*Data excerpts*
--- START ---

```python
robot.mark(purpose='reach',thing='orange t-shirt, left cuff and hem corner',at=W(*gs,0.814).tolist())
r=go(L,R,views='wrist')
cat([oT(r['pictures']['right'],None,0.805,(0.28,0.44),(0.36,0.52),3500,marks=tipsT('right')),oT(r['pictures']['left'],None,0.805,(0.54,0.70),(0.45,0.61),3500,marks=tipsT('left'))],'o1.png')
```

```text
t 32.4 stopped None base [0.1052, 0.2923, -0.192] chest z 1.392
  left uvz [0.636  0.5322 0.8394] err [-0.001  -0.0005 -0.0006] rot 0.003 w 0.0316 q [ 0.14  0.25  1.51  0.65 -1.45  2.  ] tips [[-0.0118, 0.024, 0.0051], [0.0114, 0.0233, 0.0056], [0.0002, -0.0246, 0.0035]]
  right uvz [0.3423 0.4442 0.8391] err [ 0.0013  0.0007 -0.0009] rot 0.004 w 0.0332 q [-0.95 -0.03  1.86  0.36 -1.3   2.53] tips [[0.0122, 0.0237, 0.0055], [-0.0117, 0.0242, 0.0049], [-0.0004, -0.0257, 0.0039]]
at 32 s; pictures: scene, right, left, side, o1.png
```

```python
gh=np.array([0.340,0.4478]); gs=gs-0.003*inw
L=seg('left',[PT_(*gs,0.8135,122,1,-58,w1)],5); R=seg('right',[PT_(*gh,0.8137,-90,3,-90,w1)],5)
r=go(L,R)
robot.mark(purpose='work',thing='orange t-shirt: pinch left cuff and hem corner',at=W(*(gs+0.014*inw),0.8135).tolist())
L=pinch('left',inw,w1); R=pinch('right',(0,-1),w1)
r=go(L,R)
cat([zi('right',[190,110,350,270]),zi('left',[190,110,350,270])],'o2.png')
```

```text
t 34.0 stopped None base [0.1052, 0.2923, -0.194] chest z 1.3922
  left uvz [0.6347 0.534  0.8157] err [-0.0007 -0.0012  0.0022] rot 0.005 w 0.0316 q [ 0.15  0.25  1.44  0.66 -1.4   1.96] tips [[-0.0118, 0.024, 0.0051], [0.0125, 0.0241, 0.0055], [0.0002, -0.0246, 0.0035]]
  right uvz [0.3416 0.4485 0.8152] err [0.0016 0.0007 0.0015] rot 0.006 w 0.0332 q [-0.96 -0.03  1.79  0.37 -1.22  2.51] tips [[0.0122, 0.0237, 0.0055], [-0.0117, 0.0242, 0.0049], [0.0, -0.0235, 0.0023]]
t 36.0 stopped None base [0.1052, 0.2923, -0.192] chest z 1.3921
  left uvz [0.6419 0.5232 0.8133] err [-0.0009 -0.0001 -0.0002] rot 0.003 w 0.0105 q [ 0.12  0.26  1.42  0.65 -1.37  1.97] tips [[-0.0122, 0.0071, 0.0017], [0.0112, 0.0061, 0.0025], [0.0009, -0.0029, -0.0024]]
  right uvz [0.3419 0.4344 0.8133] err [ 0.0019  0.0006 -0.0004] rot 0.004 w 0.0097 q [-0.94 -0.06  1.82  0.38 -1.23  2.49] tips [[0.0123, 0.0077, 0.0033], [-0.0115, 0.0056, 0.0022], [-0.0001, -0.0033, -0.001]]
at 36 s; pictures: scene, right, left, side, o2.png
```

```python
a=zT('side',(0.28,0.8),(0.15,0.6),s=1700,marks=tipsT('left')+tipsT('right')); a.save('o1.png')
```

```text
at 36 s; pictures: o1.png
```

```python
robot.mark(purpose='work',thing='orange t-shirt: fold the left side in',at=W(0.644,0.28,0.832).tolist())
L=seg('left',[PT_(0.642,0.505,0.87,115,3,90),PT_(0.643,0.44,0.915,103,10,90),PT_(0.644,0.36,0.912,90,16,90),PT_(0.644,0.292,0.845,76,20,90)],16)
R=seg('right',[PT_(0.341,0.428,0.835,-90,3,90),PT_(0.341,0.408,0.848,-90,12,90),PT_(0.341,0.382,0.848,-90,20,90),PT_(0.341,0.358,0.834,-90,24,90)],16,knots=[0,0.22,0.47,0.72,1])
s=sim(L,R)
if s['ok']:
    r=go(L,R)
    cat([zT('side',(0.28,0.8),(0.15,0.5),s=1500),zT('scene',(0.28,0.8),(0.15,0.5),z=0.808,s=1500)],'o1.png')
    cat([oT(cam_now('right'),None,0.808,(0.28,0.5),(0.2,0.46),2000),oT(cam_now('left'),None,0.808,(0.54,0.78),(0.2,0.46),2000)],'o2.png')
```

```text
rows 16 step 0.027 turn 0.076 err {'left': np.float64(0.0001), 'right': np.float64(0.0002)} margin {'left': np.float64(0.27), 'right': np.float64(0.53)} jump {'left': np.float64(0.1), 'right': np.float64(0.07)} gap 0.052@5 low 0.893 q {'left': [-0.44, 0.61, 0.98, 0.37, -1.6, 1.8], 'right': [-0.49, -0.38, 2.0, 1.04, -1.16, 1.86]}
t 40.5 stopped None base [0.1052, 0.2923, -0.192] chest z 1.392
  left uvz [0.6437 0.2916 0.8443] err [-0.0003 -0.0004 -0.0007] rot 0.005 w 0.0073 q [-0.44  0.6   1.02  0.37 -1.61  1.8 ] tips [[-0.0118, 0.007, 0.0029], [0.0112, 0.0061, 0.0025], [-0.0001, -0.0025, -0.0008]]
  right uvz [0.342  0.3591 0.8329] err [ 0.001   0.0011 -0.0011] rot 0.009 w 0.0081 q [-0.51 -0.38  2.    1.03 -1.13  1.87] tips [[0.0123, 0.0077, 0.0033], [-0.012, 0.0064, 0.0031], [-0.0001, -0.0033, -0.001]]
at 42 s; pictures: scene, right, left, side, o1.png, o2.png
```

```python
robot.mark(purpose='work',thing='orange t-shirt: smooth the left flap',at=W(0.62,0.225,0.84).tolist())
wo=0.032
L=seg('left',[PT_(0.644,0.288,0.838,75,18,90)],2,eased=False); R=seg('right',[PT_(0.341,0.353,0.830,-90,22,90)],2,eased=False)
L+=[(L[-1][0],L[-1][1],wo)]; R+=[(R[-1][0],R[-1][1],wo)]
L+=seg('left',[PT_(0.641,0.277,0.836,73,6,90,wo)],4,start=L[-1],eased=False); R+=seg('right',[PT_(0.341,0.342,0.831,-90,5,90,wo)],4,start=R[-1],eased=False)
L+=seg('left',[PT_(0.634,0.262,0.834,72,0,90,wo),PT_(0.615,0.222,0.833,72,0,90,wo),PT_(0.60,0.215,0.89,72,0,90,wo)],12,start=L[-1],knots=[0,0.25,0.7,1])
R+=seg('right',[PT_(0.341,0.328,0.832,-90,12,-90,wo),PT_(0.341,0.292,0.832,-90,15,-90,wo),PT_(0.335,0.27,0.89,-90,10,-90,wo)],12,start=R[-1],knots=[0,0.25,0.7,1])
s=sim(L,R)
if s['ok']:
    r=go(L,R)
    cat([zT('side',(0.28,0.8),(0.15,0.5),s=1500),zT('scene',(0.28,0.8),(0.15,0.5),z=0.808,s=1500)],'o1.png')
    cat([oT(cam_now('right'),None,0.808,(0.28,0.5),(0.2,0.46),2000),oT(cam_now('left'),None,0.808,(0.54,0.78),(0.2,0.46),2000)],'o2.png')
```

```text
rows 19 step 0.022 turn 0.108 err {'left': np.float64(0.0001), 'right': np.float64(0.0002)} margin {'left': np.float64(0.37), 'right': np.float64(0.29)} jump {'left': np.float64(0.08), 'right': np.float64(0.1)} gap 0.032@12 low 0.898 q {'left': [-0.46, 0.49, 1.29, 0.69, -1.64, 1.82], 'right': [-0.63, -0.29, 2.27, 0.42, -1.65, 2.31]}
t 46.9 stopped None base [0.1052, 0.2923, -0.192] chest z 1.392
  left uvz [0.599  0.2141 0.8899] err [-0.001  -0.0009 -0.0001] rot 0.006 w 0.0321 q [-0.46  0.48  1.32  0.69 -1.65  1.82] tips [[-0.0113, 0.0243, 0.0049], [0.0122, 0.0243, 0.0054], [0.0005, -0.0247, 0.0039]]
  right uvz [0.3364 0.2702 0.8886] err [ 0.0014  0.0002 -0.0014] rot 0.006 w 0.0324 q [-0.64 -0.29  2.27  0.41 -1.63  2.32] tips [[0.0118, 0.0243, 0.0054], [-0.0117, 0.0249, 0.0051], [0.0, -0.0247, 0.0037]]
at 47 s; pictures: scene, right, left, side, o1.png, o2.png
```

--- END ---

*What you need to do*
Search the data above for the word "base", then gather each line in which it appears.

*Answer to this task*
t 32.4 stopped None base [0.1052, 0.2923, -0.192] chest z 1.392
t 34.0 stopped None base [0.1052, 0.2923, -0.194] chest z 1.3922
t 36.0 stopped None base [0.1052, 0.2923, -0.192] chest z 1.3921
t 40.5 stopped None base [0.1052, 0.2923, -0.192] chest z 1.392
t 46.9 stopped None base [0.1052, 0.2923, -0.192] chest z 1.392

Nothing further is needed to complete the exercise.